Olefinic nitro compounds have been reduced to the saturated oxime with hydrogen and a palladium-on-carbon catalyst. To maximize the yield of oxime, 0.5-1.0 mole of hydrogen chloride per mole of nitroolefin must be present. Since the by-products contain crude ketones also, a posttreatment with hydroxylamine hydrochloride and sodium acetate has been recom­mended. By this means, 1-nitrocyclooctene has been converted to cyclooctanone oxime [b.p. 63°C (0.08 mm Hg), m.p. 41.7-42.7°C] and 1-nitro-l-octadecene has been converted to stearaldoxime (m.p. 88-89.8°C). Whether this method is confined to 1-olefin derivatives is not clear.
Nitro olefins have also been reduced with zinc dust and acetic acid, to produce oximinoalkanes.
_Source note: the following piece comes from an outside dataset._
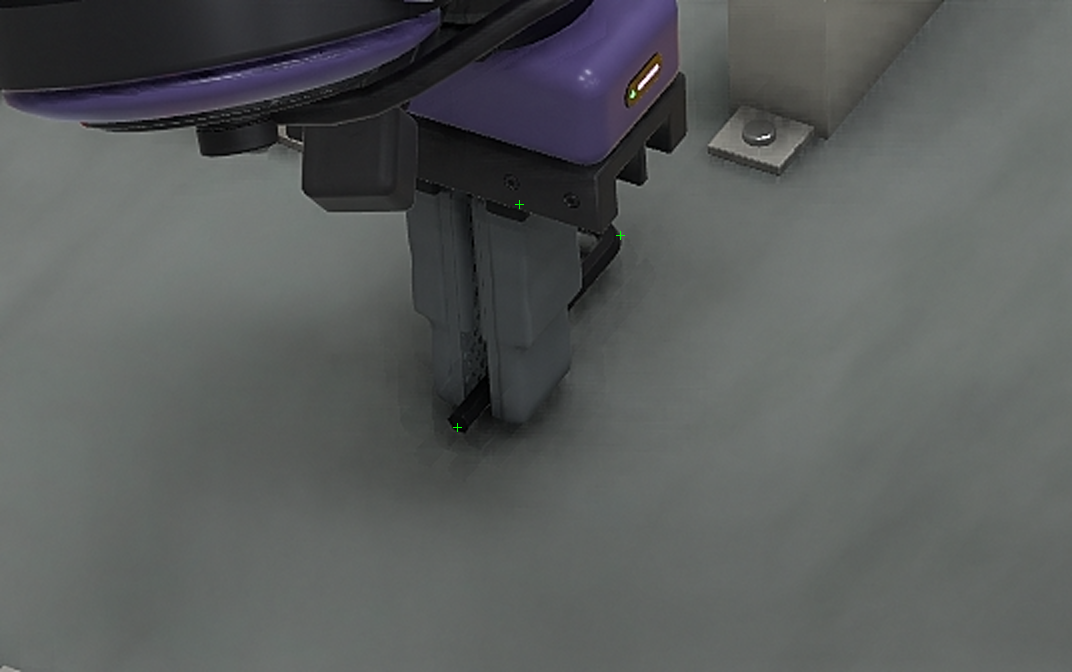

The preparation of 5-ethyl-3-nonanone oxime gives the necessary details. To be noted is that the carbon bearing nitro group in the starting material also bears the double bond. Whether this structural feature is essential if the reduction is to stop at the oxime stage may need further elucidation.

Synthesis Reference(s)

Organic Syntheses, Coll. Vol. 2, p. 76, 1943
The Journal of Organic Chemistry, 48, p. 2766, 1983 DOI: 10.1021/jo00164a026
Tetrahedron Letters, 28, p. 4557, 1987 DOI: 10.1016/S0040-4039(00)96563-8

General Description

Prisms, liquid or light tan crystalline solid.

Air & Water Reactions

Insoluble in water.

Reactivity Profile

Cyclohexanone oxime reacts violently with fuming sulfuric acid at temperatures > 302° F. . Several explosions or violent decompositions have occurred during distillation of aldooximes, which may be attributable to the formation of peroxides of various types. This is especially the case in the presence of acid, Chem. Eng. News, 1974, 52(35), 3. A nickel catalyzed aldoxime rearrangement to an amide, went out of control after changing the solvent employed, J. Loss Prev., 1993, 6(2), 69.

Health Hazard

ACUTE/CHRONIC HAZARDS: When heated to decomposition Cyclohexanone oxime emits toxic fumes of nitrogen oxides.

Fire Hazard

Flash point data for Cyclohexanone oxime are not available; however, Cyclohexanone oxime is probably combustible.

Flammability and Explosibility

Highly flammable

Purification Methods

Crystallise the oxime from water or pet ether (b 60-80o). [Bousquet Org Synth Coll Vol II 313 1943, Beilstein 7 III 32, 7 IV 21.]